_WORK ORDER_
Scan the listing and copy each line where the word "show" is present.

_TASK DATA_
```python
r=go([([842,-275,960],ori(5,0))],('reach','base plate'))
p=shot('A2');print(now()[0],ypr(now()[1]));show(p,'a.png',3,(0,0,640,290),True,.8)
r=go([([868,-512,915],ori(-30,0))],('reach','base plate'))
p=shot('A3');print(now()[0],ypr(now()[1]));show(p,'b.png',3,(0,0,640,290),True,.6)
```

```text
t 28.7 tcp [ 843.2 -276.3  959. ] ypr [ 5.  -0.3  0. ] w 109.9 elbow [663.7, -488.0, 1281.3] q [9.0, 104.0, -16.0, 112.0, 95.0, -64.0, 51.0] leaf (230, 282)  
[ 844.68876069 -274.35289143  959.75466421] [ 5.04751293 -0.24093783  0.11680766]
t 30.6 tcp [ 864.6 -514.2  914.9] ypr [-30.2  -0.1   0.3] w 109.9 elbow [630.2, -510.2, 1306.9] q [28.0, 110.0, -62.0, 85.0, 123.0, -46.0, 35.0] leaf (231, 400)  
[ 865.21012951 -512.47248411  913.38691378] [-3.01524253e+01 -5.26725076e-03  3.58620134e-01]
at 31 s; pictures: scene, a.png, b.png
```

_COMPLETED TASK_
p=shot('A2');print(now()[0],ypr(now()[1]));show(p,'a.png',3,(0,0,640,290),True,.8)
p=shot('A3');print(now()[0],ypr(now()[1]));show(p,'b.png',3,(0,0,640,290),True,.6)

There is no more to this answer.